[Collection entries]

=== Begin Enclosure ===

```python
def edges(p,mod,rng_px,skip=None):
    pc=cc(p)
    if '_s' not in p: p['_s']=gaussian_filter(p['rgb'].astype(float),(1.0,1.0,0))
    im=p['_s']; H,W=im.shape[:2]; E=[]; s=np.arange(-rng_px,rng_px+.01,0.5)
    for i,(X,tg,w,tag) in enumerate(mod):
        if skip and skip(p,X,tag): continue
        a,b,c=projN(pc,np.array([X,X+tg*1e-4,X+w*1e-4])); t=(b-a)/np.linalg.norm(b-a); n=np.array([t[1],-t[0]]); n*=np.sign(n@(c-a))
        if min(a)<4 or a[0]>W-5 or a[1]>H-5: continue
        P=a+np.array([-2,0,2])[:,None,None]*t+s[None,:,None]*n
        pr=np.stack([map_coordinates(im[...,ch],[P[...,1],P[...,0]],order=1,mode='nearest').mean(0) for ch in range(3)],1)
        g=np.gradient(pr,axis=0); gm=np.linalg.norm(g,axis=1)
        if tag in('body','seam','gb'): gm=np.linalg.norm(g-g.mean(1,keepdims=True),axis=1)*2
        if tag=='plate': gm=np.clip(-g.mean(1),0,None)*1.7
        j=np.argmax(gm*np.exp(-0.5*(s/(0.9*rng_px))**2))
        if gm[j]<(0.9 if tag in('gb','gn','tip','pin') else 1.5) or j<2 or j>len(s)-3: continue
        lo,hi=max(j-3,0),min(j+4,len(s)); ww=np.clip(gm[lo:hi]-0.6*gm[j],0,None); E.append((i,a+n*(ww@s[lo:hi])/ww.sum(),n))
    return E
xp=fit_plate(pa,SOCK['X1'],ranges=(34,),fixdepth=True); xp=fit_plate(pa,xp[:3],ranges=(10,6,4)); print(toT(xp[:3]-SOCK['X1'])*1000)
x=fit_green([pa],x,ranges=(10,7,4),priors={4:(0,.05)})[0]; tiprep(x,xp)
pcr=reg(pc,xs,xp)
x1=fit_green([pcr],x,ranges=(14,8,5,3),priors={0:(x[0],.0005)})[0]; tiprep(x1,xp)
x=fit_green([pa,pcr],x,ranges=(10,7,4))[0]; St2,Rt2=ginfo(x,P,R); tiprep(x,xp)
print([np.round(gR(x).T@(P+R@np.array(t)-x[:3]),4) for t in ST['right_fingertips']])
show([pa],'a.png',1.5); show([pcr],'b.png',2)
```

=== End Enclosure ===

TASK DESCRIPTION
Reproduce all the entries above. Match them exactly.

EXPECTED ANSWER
```python
def edges(p,mod,rng_px,skip=None):
    pc=cc(p)
    if '_s' not in p: p['_s']=gaussian_filter(p['rgb'].astype(float),(1.0,1.0,0))
    im=p['_s']; H,W=im.shape[:2]; E=[]; s=np.arange(-rng_px,rng_px+.01,0.5)
    for i,(X,tg,w,tag) in enumerate(mod):
        if skip and skip(p,X,tag): continue
        a,b,c=projN(pc,np.array([X,X+tg*1e-4,X+w*1e-4])); t=(b-a)/np.linalg.norm(b-a); n=np.array([t[1],-t[0]]); n*=np.sign(n@(c-a))
        if min(a)<4 or a[0]>W-5 or a[1]>H-5: continue
        P=a+np.array([-2,0,2])[:,None,None]*t+s[None,:,None]*n
        pr=np.stack([map_coordinates(im[...,ch],[P[...,1],P[...,0]],order=1,mode='nearest').mean(0) for ch in range(3)],1)
        g=np.gradient(pr,axis=0); gm=np.linalg.norm(g,axis=1)
        if tag in('body','seam','gb'): gm=np.linalg.norm(g-g.mean(1,keepdims=True),axis=1)*2
        if tag=='plate': gm=np.clip(-g.mean(1),0,None)*1.7
        j=np.argmax(gm*np.exp(-0.5*(s/(0.9*rng_px))**2))
        if gm[j]<(0.9 if tag in('gb','gn','tip','pin') else 1.5) or j<2 or j>len(s)-3: continue
        lo,hi=max(j-3,0),min(j+4,len(s)); ww=np.clip(gm[lo:hi]-0.6*gm[j],0,None); E.append((i,a+n*(ww@s[lo:hi])/ww.sum(),n))
    return E
xp=fit_plate(pa,SOCK['X1'],ranges=(34,),fixdepth=True); xp=fit_plate(pa,xp[:3],ranges=(10,6,4)); print(toT(xp[:3]-SOCK['X1'])*1000)
x=fit_green([pa],x,ranges=(10,7,4),priors={4:(0,.05)})[0]; tiprep(x,xp)
pcr=reg(pc,xs,xp)
x1=fit_green([pcr],x,ranges=(14,8,5,3),priors={0:(x[0],.0005)})[0]; tiprep(x1,xp)
x=fit_green([pa,pcr],x,ranges=(10,7,4))[0]; St2,Rt2=ginfo(x,P,R); tiprep(x,xp)
print([np.round(gR(x).T@(P+R@np.array(t)-x[:3]),4) for t in ST['right_fingertips']])
show([pa],'a.png',1.5); show([pcr],'b.png',2)
```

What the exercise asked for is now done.